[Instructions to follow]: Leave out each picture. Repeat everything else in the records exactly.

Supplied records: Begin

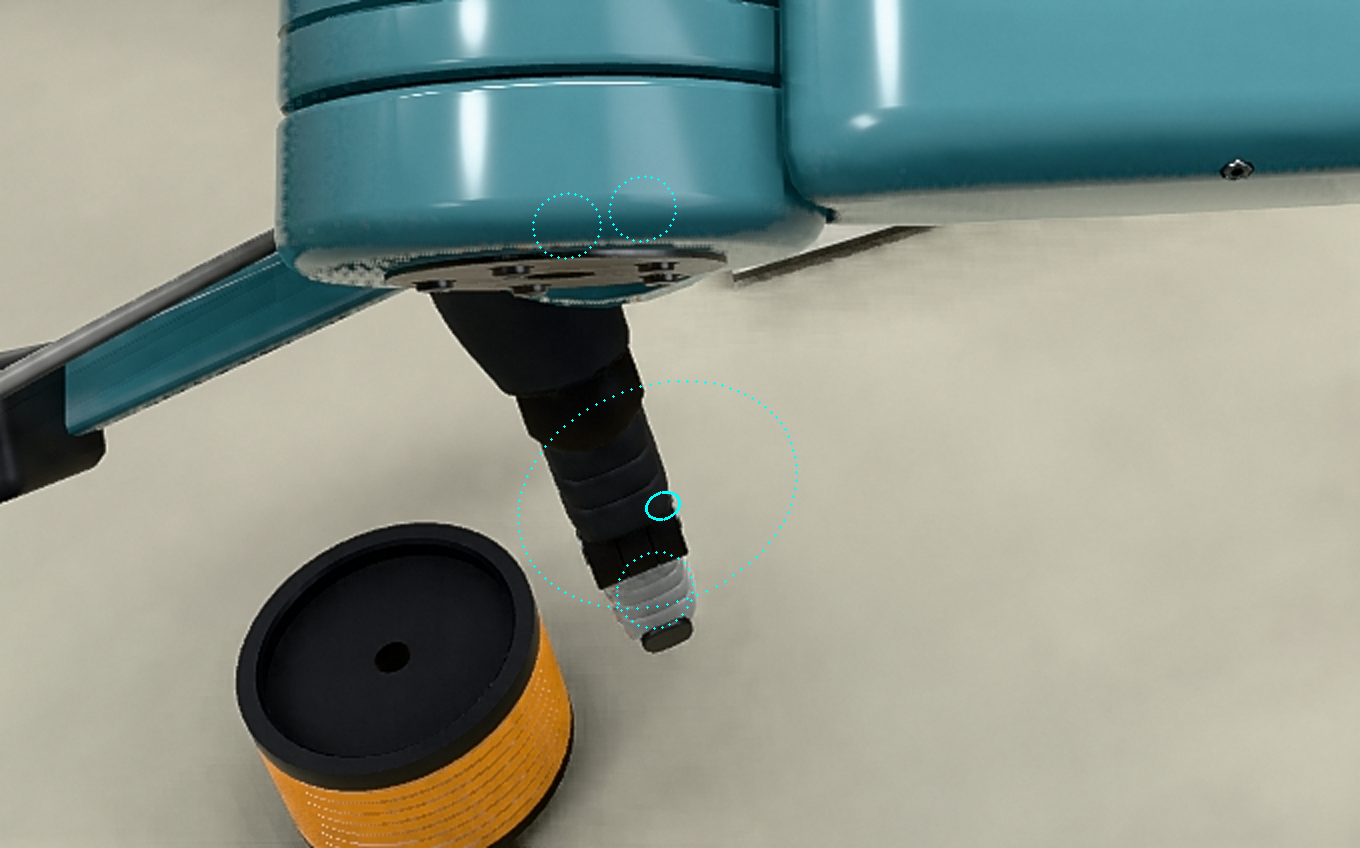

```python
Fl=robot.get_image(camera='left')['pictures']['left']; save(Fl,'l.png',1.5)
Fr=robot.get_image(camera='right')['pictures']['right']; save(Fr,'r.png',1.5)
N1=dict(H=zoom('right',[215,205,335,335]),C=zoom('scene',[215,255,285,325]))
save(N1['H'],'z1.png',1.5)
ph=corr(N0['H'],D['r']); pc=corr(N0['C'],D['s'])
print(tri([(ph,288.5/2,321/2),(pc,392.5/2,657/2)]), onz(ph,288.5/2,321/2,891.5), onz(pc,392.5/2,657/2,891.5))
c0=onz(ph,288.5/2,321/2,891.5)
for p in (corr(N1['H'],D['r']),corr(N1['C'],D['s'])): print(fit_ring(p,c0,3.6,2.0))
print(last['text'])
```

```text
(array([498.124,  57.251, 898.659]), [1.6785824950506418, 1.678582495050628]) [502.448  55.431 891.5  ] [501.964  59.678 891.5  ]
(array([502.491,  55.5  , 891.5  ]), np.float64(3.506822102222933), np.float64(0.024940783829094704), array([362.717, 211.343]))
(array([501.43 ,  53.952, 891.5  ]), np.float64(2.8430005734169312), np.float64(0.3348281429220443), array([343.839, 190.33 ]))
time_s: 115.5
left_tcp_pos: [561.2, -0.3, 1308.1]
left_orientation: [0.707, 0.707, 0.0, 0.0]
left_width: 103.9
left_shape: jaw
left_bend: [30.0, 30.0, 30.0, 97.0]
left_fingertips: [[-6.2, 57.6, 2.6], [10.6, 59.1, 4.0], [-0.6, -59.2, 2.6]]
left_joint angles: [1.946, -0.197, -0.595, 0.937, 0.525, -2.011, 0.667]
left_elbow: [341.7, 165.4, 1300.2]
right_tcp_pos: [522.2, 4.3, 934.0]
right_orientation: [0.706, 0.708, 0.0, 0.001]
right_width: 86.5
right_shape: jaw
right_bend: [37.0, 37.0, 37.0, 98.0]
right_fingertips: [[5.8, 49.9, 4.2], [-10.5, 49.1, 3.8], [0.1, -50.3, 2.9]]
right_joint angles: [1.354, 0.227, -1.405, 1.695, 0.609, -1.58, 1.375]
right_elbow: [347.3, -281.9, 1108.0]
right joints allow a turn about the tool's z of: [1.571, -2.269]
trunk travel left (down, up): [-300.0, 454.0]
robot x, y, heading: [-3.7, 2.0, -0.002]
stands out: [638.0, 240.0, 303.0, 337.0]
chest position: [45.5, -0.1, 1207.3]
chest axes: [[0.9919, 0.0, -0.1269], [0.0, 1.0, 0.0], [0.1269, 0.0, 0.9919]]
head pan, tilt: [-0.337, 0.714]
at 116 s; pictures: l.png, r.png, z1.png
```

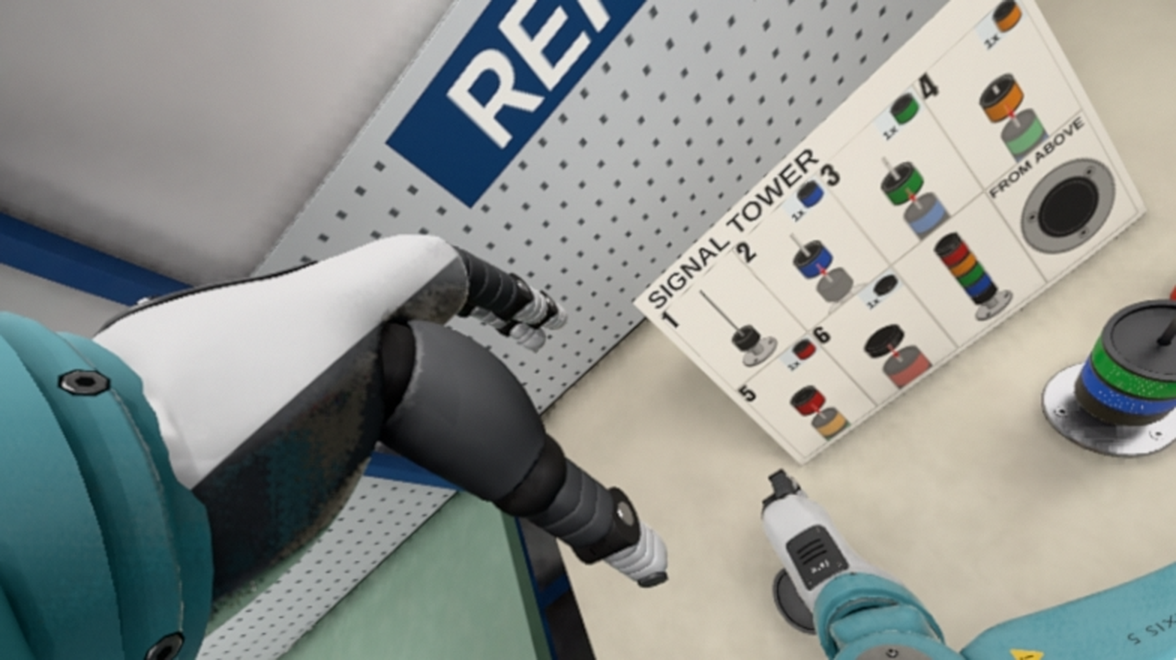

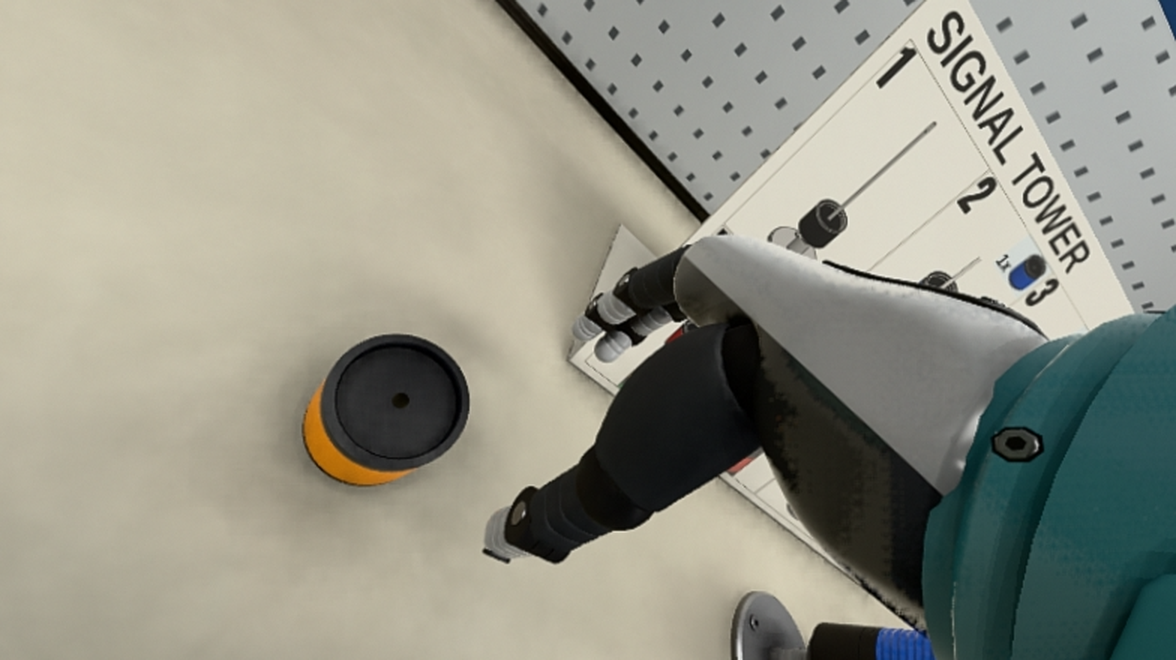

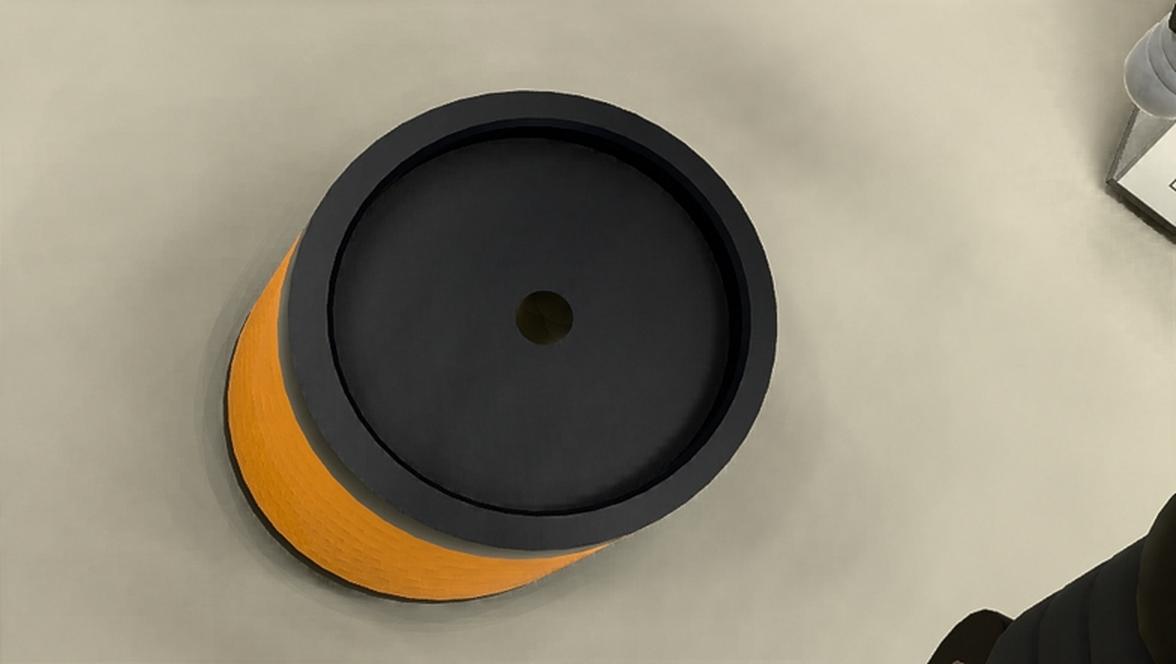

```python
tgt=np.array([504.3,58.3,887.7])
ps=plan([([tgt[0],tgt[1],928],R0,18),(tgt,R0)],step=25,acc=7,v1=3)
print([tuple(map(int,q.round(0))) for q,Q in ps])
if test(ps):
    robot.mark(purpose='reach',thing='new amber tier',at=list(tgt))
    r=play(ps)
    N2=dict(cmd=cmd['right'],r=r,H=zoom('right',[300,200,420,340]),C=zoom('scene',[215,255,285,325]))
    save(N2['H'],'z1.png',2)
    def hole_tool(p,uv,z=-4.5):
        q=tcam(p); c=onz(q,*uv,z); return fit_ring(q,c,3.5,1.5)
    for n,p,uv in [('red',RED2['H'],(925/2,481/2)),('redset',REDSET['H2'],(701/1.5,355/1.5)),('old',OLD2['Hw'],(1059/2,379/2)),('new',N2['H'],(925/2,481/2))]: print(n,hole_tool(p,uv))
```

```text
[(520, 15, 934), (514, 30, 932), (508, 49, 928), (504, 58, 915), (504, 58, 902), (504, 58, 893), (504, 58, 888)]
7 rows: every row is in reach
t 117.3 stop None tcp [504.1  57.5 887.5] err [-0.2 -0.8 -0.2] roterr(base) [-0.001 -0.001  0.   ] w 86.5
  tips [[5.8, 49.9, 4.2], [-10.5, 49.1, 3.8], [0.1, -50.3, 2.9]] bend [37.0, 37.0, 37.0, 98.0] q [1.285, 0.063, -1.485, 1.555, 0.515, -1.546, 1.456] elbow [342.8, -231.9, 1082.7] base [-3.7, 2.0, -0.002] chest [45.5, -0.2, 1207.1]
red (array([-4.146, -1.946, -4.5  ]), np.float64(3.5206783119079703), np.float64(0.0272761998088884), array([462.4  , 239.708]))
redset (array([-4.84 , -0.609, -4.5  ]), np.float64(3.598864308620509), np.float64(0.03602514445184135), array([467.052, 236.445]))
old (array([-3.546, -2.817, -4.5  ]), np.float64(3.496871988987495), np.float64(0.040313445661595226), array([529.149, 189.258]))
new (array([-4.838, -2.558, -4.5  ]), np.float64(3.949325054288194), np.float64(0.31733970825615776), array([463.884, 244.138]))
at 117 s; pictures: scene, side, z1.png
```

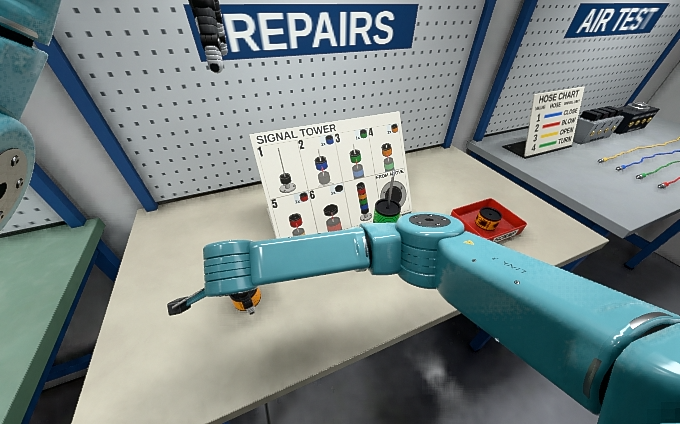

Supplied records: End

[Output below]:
```python
Fl=robot.get_image(camera='left')['pictures']['left']; save(Fl,'l.png',1.5)
Fr=robot.get_image(camera='right')['pictures']['right']; save(Fr,'r.png',1.5)
N1=dict(H=zoom('right',[215,205,335,335]),C=zoom('scene',[215,255,285,325]))
save(N1['H'],'z1.png',1.5)
ph=corr(N0['H'],D['r']); pc=corr(N0['C'],D['s'])
print(tri([(ph,288.5/2,321/2),(pc,392.5/2,657/2)]), onz(ph,288.5/2,321/2,891.5), onz(pc,392.5/2,657/2,891.5))
c0=onz(ph,288.5/2,321/2,891.5)
for p in (corr(N1['H'],D['r']),corr(N1['C'],D['s'])): print(fit_ring(p,c0,3.6,2.0))
print(last['text'])
```

```text
(array([498.124,  57.251, 898.659]), [1.6785824950506418, 1.678582495050628]) [502.448  55.431 891.5  ] [501.964  59.678 891.5  ]
(array([502.491,  55.5  , 891.5  ]), np.float64(3.506822102222933), np.float64(0.024940783829094704), array([362.717, 211.343]))
(array([501.43 ,  53.952, 891.5  ]), np.float64(2.8430005734169312), np.float64(0.3348281429220443), array([343.839, 190.33 ]))
time_s: 115.5
left_tcp_pos: [561.2, -0.3, 1308.1]
left_orientation: [0.707, 0.707, 0.0, 0.0]
left_width: 103.9
left_shape: jaw
left_bend: [30.0, 30.0, 30.0, 97.0]
left_fingertips: [[-6.2, 57.6, 2.6], [10.6, 59.1, 4.0], [-0.6, -59.2, 2.6]]
left_joint angles: [1.946, -0.197, -0.595, 0.937, 0.525, -2.011, 0.667]
left_elbow: [341.7, 165.4, 1300.2]
right_tcp_pos: [522.2, 4.3, 934.0]
right_orientation: [0.706, 0.708, 0.0, 0.001]
right_width: 86.5
right_shape: jaw
right_bend: [37.0, 37.0, 37.0, 98.0]
right_fingertips: [[5.8, 49.9, 4.2], [-10.5, 49.1, 3.8], [0.1, -50.3, 2.9]]
right_joint angles: [1.354, 0.227, -1.405, 1.695, 0.609, -1.58, 1.375]
right_elbow: [347.3, -281.9, 1108.0]
right joints allow a turn about the tool's z of: [1.571, -2.269]
trunk travel left (down, up): [-300.0, 454.0]
robot x, y, heading: [-3.7, 2.0, -0.002]
stands out: [638.0, 240.0, 303.0, 337.0]
chest position: [45.5, -0.1, 1207.3]
chest axes: [[0.9919, 0.0, -0.1269], [0.0, 1.0, 0.0], [0.1269, 0.0, 0.9919]]
head pan, tilt: [-0.337, 0.714]
at 116 s; pictures: l.png, r.png, z1.png
```




```python
tgt=np.array([504.3,58.3,887.7])
ps=plan([([tgt[0],tgt[1],928],R0,18),(tgt,R0)],step=25,acc=7,v1=3)
print([tuple(map(int,q.round(0))) for q,Q in ps])
if test(ps):
    robot.mark(purpose='reach',thing='new amber tier',at=list(tgt))
    r=play(ps)
    N2=dict(cmd=cmd['right'],r=r,H=zoom('right',[300,200,420,340]),C=zoom('scene',[215,255,285,325]))
    save(N2['H'],'z1.png',2)
    def hole_tool(p,uv,z=-4.5):
        q=tcam(p); c=onz(q,*uv,z); return fit_ring(q,c,3.5,1.5)
    for n,p,uv in [('red',RED2['H'],(925/2,481/2)),('redset',REDSET['H2'],(701/1.5,355/1.5)),('old',OLD2['Hw'],(1059/2,379/2)),('new',N2['H'],(925/2,481/2))]: print(n,hole_tool(p,uv))
```

```text
[(520, 15, 934), (514, 30, 932), (508, 49, 928), (504, 58, 915), (504, 58, 902), (504, 58, 893), (504, 58, 888)]
7 rows: every row is in reach
t 117.3 stop None tcp [504.1  57.5 887.5] err [-0.2 -0.8 -0.2] roterr(base) [-0.001 -0.001  0.   ] w 86.5
  tips [[5.8, 49.9, 4.2], [-10.5, 49.1, 3.8], [0.1, -50.3, 2.9]] bend [37.0, 37.0, 37.0, 98.0] q [1.285, 0.063, -1.485, 1.555, 0.515, -1.546, 1.456] elbow [342.8, -231.9, 1082.7] base [-3.7, 2.0, -0.002] chest [45.5, -0.2, 1207.1]
red (array([-4.146, -1.946, -4.5  ]), np.float64(3.5206783119079703), np.float64(0.0272761998088884), array([462.4  , 239.708]))
redset (array([-4.84 , -0.609, -4.5  ]), np.float64(3.598864308620509), np.float64(0.03602514445184135), array([467.052, 236.445]))
old (array([-3.546, -2.817, -4.5  ]), np.float64(3.496871988987495), np.float64(0.040313445661595226), array([529.149, 189.258]))
new (array([-4.838, -2.558, -4.5  ]), np.float64(3.949325054288194), np.float64(0.31733970825615776), array([463.884, 244.138]))
at 117 s; pictures: scene, side, z1.png
```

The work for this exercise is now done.